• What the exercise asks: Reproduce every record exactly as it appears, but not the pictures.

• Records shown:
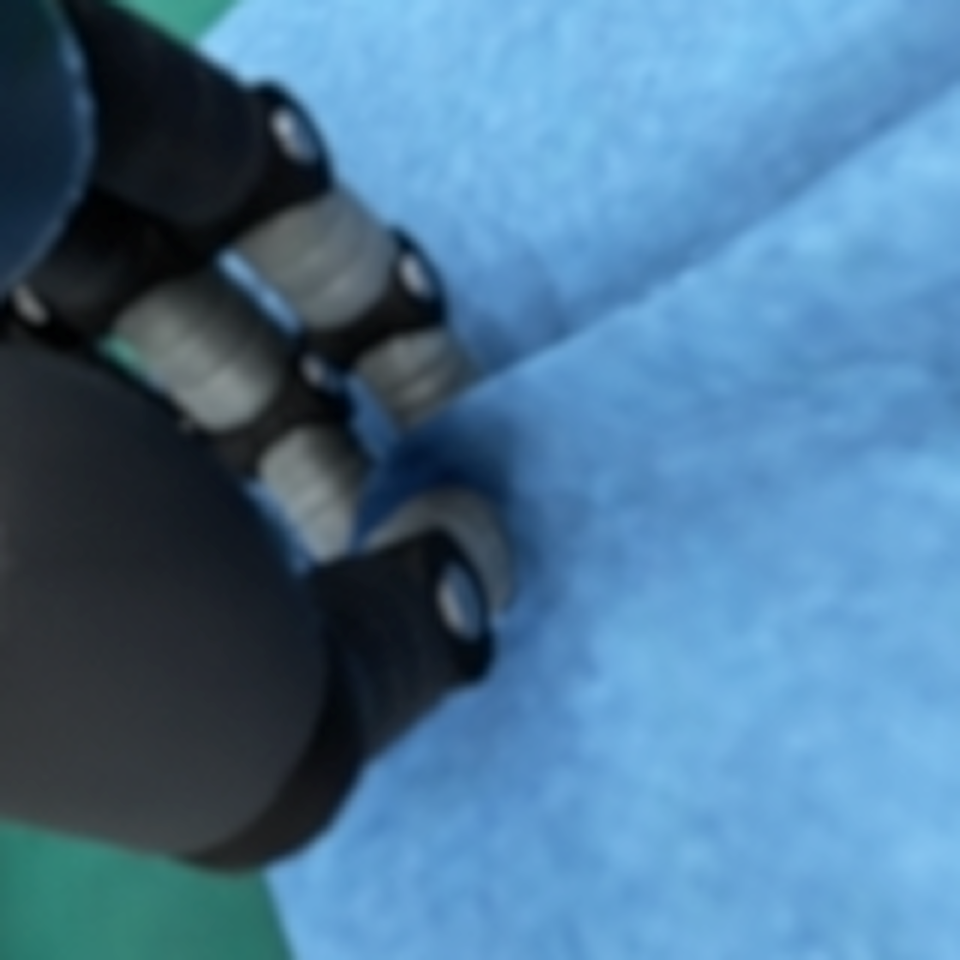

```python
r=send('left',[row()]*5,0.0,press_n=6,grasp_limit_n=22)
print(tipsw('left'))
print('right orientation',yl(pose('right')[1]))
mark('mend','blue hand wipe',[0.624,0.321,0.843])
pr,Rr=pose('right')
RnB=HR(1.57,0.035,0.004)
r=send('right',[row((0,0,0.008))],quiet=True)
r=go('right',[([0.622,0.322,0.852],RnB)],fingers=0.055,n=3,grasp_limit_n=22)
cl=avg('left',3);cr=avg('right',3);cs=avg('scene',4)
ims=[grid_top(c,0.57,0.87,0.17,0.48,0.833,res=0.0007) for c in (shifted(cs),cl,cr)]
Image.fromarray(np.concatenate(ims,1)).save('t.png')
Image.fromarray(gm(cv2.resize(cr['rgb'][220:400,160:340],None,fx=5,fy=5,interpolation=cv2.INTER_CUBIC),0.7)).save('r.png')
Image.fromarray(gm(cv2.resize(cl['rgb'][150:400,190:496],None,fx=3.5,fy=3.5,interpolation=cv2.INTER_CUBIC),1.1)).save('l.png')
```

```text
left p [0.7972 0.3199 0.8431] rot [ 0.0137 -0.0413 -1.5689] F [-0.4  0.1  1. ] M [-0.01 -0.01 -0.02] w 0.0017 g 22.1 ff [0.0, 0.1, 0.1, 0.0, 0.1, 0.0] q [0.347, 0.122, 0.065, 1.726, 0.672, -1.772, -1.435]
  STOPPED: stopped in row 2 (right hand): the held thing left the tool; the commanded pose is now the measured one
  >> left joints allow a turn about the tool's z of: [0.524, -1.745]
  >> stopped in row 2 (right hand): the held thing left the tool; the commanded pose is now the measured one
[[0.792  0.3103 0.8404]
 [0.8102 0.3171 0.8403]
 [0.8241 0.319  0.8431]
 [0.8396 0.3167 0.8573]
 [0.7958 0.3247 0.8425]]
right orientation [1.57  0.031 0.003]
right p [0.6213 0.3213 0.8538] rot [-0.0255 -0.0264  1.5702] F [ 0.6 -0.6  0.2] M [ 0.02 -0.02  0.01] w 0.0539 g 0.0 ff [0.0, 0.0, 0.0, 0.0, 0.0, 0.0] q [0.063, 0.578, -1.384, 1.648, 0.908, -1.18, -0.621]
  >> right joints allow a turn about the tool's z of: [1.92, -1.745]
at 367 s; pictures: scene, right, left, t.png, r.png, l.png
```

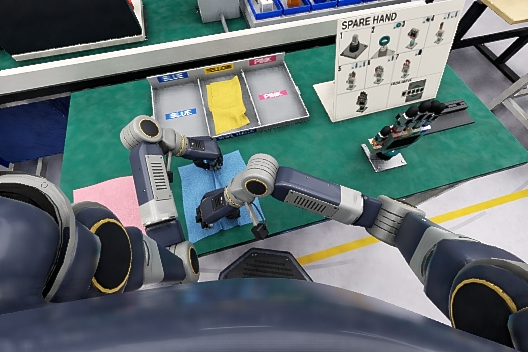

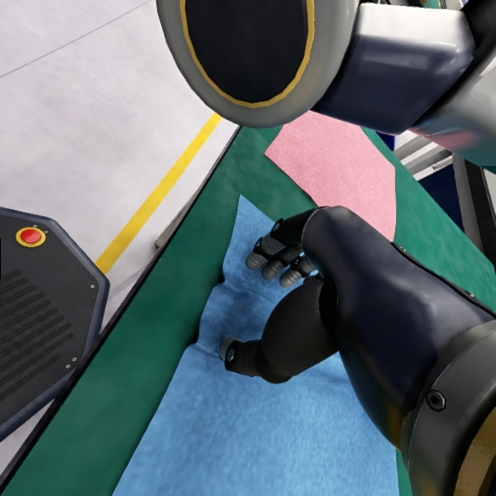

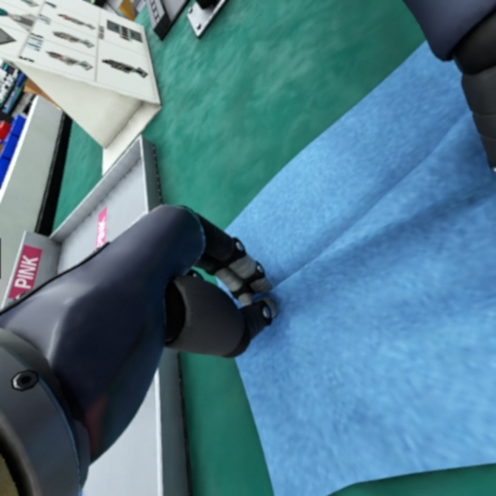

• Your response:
```python
r=send('left',[row()]*5,0.0,press_n=6,grasp_limit_n=22)
print(tipsw('left'))
print('right orientation',yl(pose('right')[1]))
mark('mend','blue hand wipe',[0.624,0.321,0.843])
pr,Rr=pose('right')
RnB=HR(1.57,0.035,0.004)
r=send('right',[row((0,0,0.008))],quiet=True)
r=go('right',[([0.622,0.322,0.852],RnB)],fingers=0.055,n=3,grasp_limit_n=22)
cl=avg('left',3);cr=avg('right',3);cs=avg('scene',4)
ims=[grid_top(c,0.57,0.87,0.17,0.48,0.833,res=0.0007) for c in (shifted(cs),cl,cr)]
Image.fromarray(np.concatenate(ims,1)).save('t.png')
Image.fromarray(gm(cv2.resize(cr['rgb'][220:400,160:340],None,fx=5,fy=5,interpolation=cv2.INTER_CUBIC),0.7)).save('r.png')
Image.fromarray(gm(cv2.resize(cl['rgb'][150:400,190:496],None,fx=3.5,fy=3.5,interpolation=cv2.INTER_CUBIC),1.1)).save('l.png')
```

```text
left p [0.7972 0.3199 0.8431] rot [ 0.0137 -0.0413 -1.5689] F [-0.4  0.1  1. ] M [-0.01 -0.01 -0.02] w 0.0017 g 22.1 ff [0.0, 0.1, 0.1, 0.0, 0.1, 0.0] q [0.347, 0.122, 0.065, 1.726, 0.672, -1.772, -1.435]
  STOPPED: stopped in row 2 (right hand): the held thing left the tool; the commanded pose is now the measured one
  >> left joints allow a turn about the tool's z of: [0.524, -1.745]
  >> stopped in row 2 (right hand): the held thing left the tool; the commanded pose is now the measured one
[[0.792  0.3103 0.8404]
 [0.8102 0.3171 0.8403]
 [0.8241 0.319  0.8431]
 [0.8396 0.3167 0.8573]
 [0.7958 0.3247 0.8425]]
right orientation [1.57  0.031 0.003]
right p [0.6213 0.3213 0.8538] rot [-0.0255 -0.0264  1.5702] F [ 0.6 -0.6  0.2] M [ 0.02 -0.02  0.01] w 0.0539 g 0.0 ff [0.0, 0.0, 0.0, 0.0, 0.0, 0.0] q [0.063, 0.578, -1.384, 1.648, 0.908, -1.18, -0.621]
  >> right joints allow a turn about the tool's z of: [1.92, -1.745]
at 367 s; pictures: scene, right, left, t.png, r.png, l.png
```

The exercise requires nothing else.